His use of the NASCAR announcer Darrell Wal-trip’s phrase seemed appropriate. They were going from a dead stop to over a hundred miles an hour in one step.
Moncrief saw the shape of Villegas to his right, and then he was gone. And then Moncrief was alone in this wind tunnel of mist.
God, I hope I’m sealed up.
Flying at more than a hundred miles an hour in temps approaching thirty degrees below zero, the frigid air would be like a blowtorch, burning any exposed skin in an instant. It didn’t matter now.
“Gunny, you got me?”
“Yeah.”
“All team, winds are cutting at sixty knots out of the northwest. I’ll lead the way!”
Moncrief hit the wall of clouds. The display showed airspeed of 122 knots. The altimeter was spinning down, the numbers dropping.
“Deploying in five, four, three, two, one… mark!”
Moncrief pulled the ripcord as twenty-four thousand feet showed on the altimeter in his heads-up display. He saw the triangle jump on the display as Furlong’s parachute caused the captain suddenly to slow.
The clouds and darkness completely blinded the gunny’s visibility. He looked down toward his feet and could see nothing beyond his waist. Looking up, his parachute lines went above his head into the dark mist. The parachute was not visible. Moncrief held his hand up to his face. He could barely make out its shape.
In the darkness and cloud cover, the heads-up display was comforting. He continued to follow the track as Furlong headed north for a short distance, into the wind, and then cut back to the south.
The map showed them passing through a valley opening.
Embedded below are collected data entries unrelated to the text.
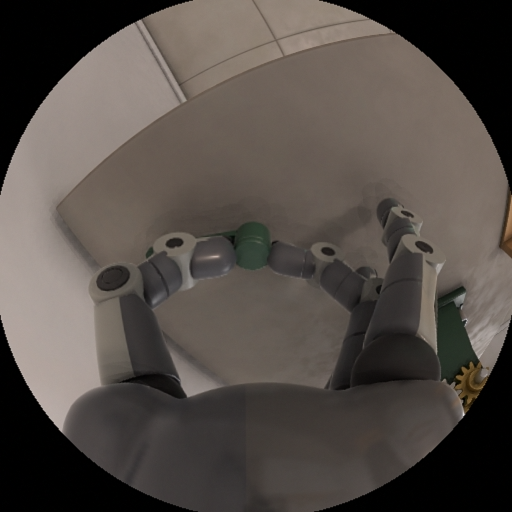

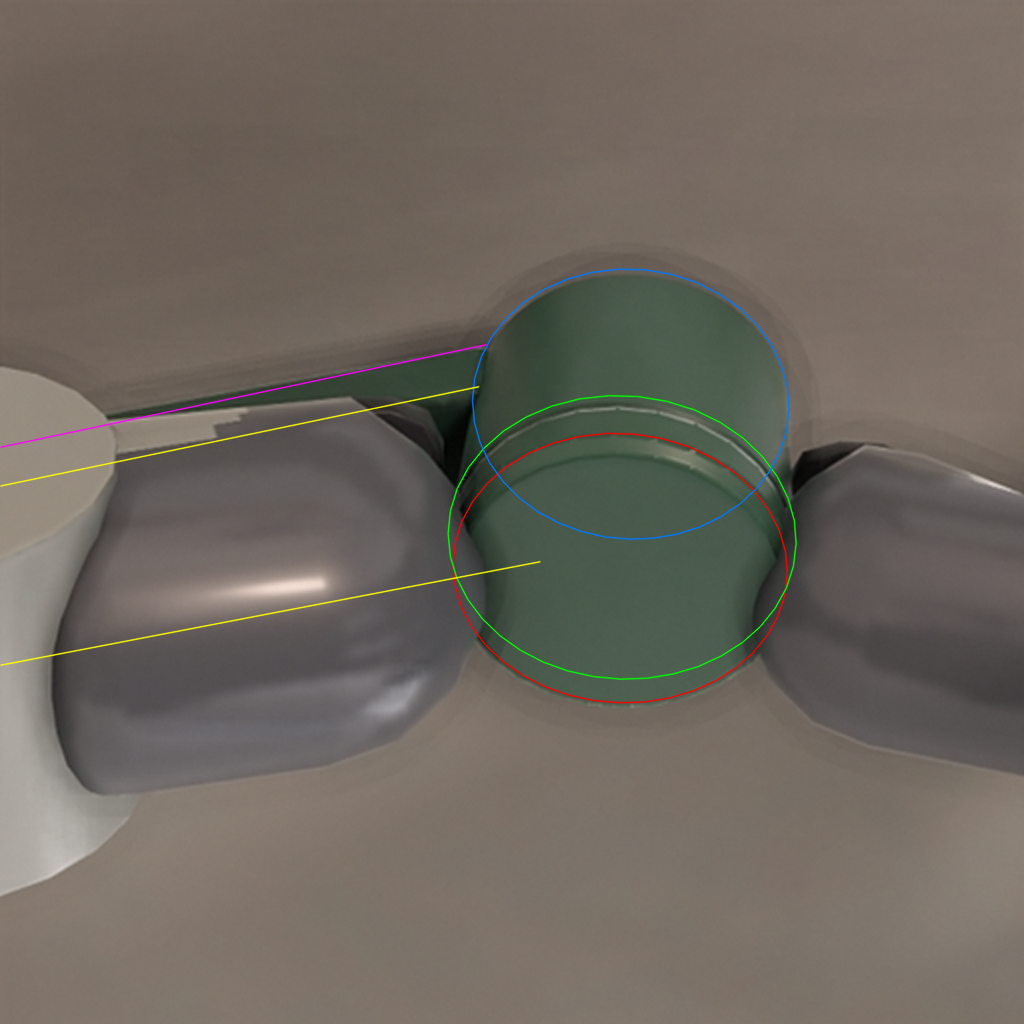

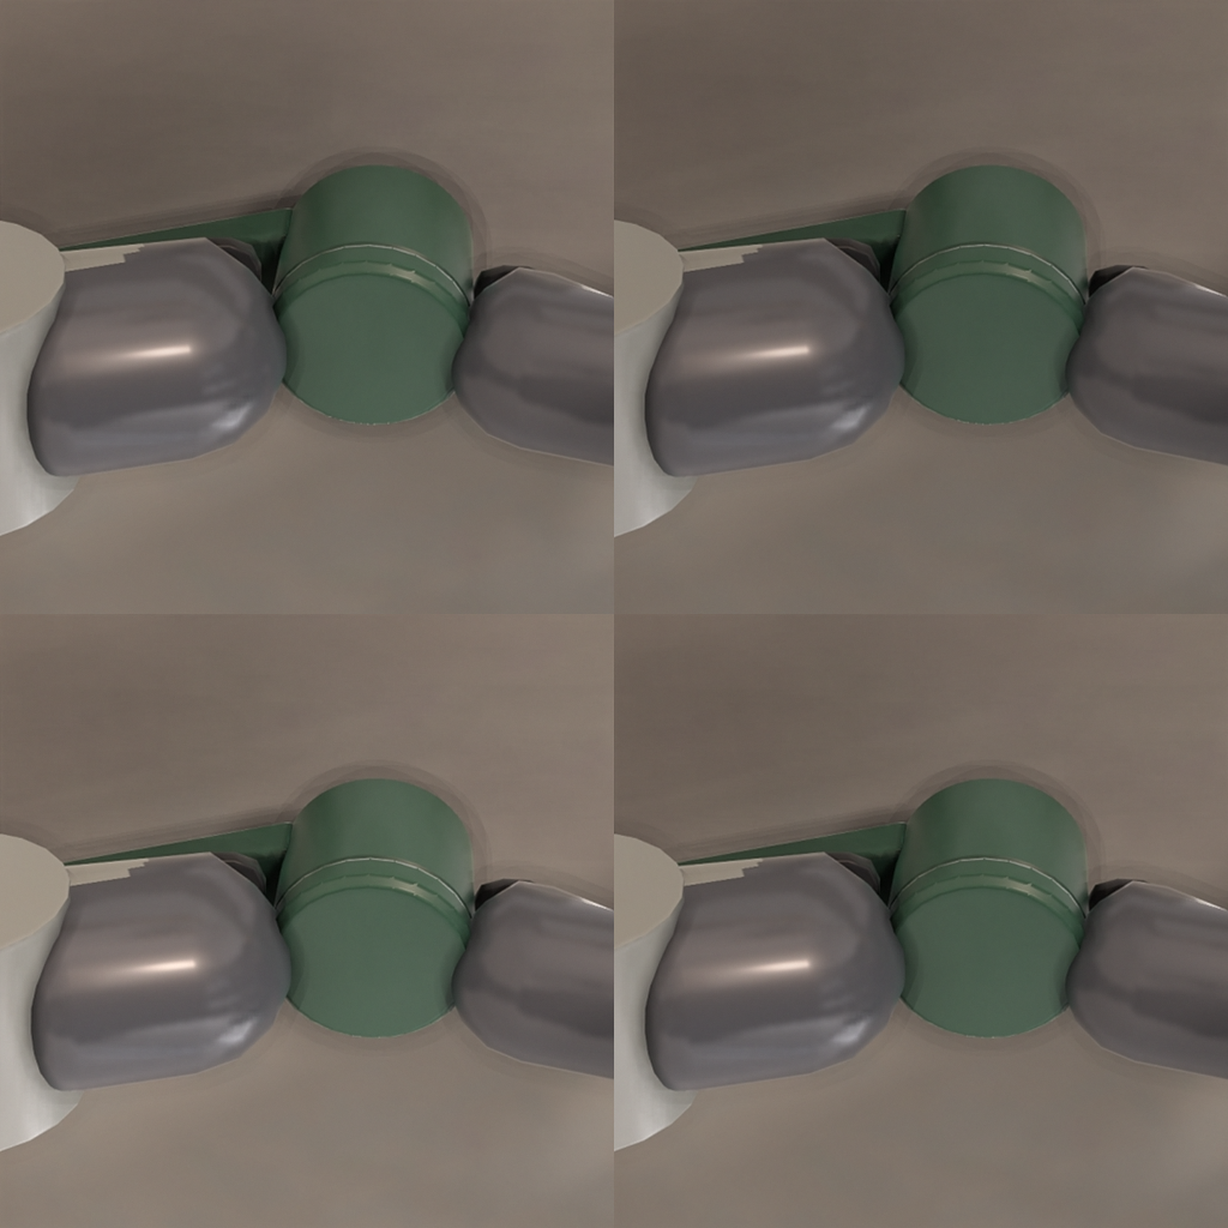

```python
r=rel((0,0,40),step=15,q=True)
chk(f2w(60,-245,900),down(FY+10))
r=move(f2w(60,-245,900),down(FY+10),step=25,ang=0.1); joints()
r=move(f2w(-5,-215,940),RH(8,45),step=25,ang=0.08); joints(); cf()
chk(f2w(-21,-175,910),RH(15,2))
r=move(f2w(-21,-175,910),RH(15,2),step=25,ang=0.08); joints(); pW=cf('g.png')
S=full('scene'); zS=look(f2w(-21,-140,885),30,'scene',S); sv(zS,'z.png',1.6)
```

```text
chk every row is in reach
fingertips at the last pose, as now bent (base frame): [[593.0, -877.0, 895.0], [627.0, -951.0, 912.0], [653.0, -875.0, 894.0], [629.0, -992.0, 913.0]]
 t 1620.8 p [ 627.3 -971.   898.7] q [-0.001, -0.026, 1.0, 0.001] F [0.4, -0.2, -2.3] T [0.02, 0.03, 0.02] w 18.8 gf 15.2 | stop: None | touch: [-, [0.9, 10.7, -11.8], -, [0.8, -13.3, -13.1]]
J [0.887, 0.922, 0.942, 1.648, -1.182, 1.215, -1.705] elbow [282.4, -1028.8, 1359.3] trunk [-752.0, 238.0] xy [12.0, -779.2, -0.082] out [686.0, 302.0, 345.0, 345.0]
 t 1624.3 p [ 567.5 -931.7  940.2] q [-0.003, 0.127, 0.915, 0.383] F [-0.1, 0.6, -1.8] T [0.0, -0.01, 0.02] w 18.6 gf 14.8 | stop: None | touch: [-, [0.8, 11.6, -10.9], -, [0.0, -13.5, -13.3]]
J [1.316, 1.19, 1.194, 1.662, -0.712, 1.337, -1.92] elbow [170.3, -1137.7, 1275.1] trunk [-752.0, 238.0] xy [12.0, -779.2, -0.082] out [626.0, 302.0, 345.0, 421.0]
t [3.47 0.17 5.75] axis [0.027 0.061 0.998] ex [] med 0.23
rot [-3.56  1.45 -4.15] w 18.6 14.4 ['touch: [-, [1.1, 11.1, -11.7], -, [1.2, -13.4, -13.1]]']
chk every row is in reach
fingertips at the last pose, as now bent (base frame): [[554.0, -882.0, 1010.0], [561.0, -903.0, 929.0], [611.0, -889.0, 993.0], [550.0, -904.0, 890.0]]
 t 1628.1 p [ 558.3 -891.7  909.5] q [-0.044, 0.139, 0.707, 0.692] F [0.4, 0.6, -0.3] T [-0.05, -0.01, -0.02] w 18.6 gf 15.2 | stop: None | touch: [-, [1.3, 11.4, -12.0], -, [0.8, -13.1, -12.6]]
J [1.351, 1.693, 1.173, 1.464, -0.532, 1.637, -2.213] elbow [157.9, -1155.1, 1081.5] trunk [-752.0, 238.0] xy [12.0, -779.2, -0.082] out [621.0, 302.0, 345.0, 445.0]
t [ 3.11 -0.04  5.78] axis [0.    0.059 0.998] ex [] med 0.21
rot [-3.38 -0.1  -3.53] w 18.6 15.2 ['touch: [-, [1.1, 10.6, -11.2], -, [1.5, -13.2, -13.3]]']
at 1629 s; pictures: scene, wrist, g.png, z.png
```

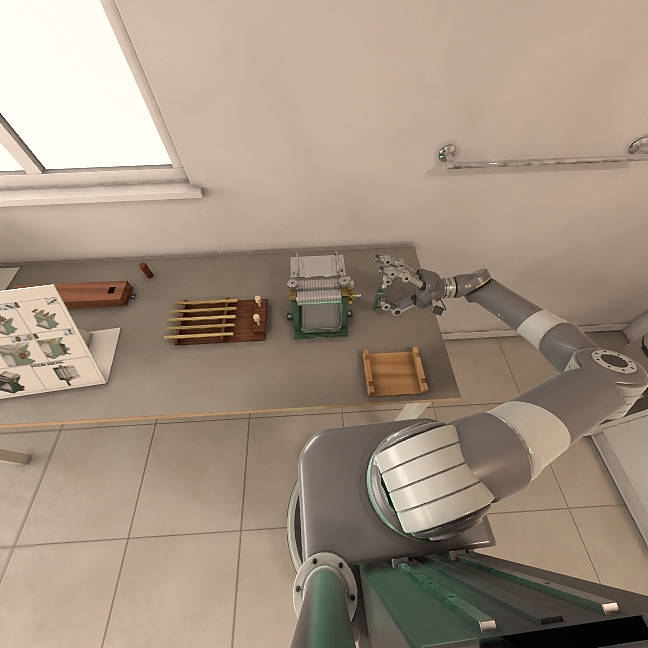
Moncrief looked to his left, where a mountaintop was supposed to be. He could see nothing in the dark, but sensed the pelting of his face mask with water and snow droplets. He felt the continued flow of oxygen in his mask.
Somewhere out there, I just passed between two enormous peaks.
Suddenly, they broke through the bottom of the clouds. Moncrief started, pulling on his toggle that controlled the steering line, as he realized how close he was to the rock wall on his right.
Shit!
The ram chute slipped hard to the left and then settled down. Moncrief pulled on the opposite toggle, causing him to settle in like a glider, behind the red triangle.
The team said nothing as it continued to glide down to the valley’s floor. The gunny imagined the convoy of parachutes, led by the FireFly, trailing one another to the ground.
Moncrief looked to the east, down the valley, seeing the light of a vehicle off several miles. The map on the heads-up display showed a name of Durba Khel. A highway was marked, extending from the far right to the far left.
“Down!”
Moncrief felt the last-minute surge of panic as the ground suddenly started to rise up toward him. The altimeter was sinking fast. He pulled on the toggles, following the triangle that now seemed fixed just to the south.